1938 begegnet der deutsche Matrose Karl Schnitter in Argentinien seiner großen Liebe Helena, die seinetwegen ihren Vater und ihr Heimatland verlässt, um mit Karl in Neu Boltenhagen an der Ostsee auf dem Hof seiner Familie zu leben. Doch Karls Familie ist von Helena nicht gerade begeistert, vor allem Karls Schwester Elsa macht ihr das Leben zur Hölle. Als der Zweite Weltkrieg beginnt, wird auch Karl eingezogen. Helena wird von der Familie wie eine Aussätzige behandelt, und als dann die Meldung von Karls Tod kommt, hält Helena und ihren inzwischen geborenen Sohn Robert nichts mehr in Deutschland.
70 Jahre später erhält Robert über einen Anwalt das Erbe seiner Mutter und wundert sich über deren Vermächtnis. Ein alter Bernstein sowie deren Wunsch, in Deutschland nach seinen Wurzeln zu suchen, bringen Robert aus Argentinien an die Ostsee. Was wird er dort finden?
Hans Meyer zu Düttingdorf hat mit „Das Bernsteinmädchen“ einen sehr unterhaltsamen Roman vorgelegt, der Vergangenheit und Gegenwart miteinander vereint und eine berührende Geschichte über eine vergangene Liebe zu erzählen weiß. Der flüssige, farbenfrohe und gefühlvolle Erzählstil nimmt den Leser von der ersten Seite an gefangen und lässt ihn regelrecht an den Seiten kleben. Zwei geschickt miteinander verwobene unterschiedliche Zeitebenen lassen den Leser mal die Gegenwart an Roberts Seite die Reise vom argentinischen Buenos Aires an die Ostsee sowie dessen Spurensuche miterleben, mal in der Vergangenheit Helenas Schicksal kennenlernen, wobei beide Handlungsstränge so lebendig und spannend gestaltet sind, dass die Seiten nur so dahinfliegen und der Leser hautnah am Geschehen beteiligt ist. Helenas Aufenthalt während des Zweiten Weltkrieges ist gezeichnet von viel Ablehnung und Missgunst. Man mag sich gar nicht vorstellen, wie einsam und allein sie sich ohne Karl gefühlt haben muss und dem Gutdünken ihrer Schwiegerfamilie ausgesetzt war. Der Mut, zu jener Zeit mit einem kleinen Kind zurück in die alte Heimat Argentinien zurückzukehren, ist bewundernswert. Aber auch Roberts Suche nach eventuell noch lebenden Familienangehörigen ist unterhaltsam beschrieben.
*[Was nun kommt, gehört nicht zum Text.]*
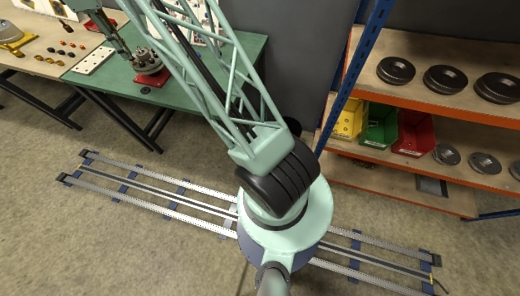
Robert, der seinen Vater nie kennengelernt hat und auch sonst nichts von der Vergangenheit der Mutter wusste, steht vor einem großen Rätsel, das es zu lösen gilt und auch ihn und sein Leben verändern wird. Mit unvorhersehbaren Wendungen treibt der Autor den Leser an, den Dingen auf die Spur zu kommen und beweist einmal mehr sein großes Talent als Geschichtenerzähler.
Die Charaktere sind facettenreich und liebevoll inszeniert, wirken mit ihren glaubhaften menschlichen Eigenschaften sehr authentisch. Der Leser fühlt sich schnell als Teil von ihnen und darf mit ihnen leiden, hoffen, bangen und fiebern. Helena ist eine sehr sympathische und freundliche Frau, die einiges ertragen muss. Schon immer eine Außenseiterin hat sie sich zu einer Kämpferin entwickelt, die zwar vieles schluckt, doch irgendwann die Konsequenz zieht. Robert ist eine offener, realistischer und ehrlicher Mann, der erst im letzten Drittel seines Lebens einiges über seine Familie erfährt. Während Karl seine Helena aufrichtig liebt, ist seine Schwester Elsa ein Ausbund an Unfreundlichkeit und Gehässigkeit. Aber auch Chauffeur Rico und einige weitere Protagonisten tragen zum Unterhaltungswert dieser Geschichte bei.
Mit „Das Bernsteinmädchen“ bekommt der Leser eine Einladung, in die Vergangenheit zu reisen, um dort neben Liebe, Familiengeheimnissen, Intrigen auch einiges an Tragik mitzuerleben. Wunderbar bildhaft und spannend erzählt, ist hier eine absolute Leseempfehlung mehr als verdient!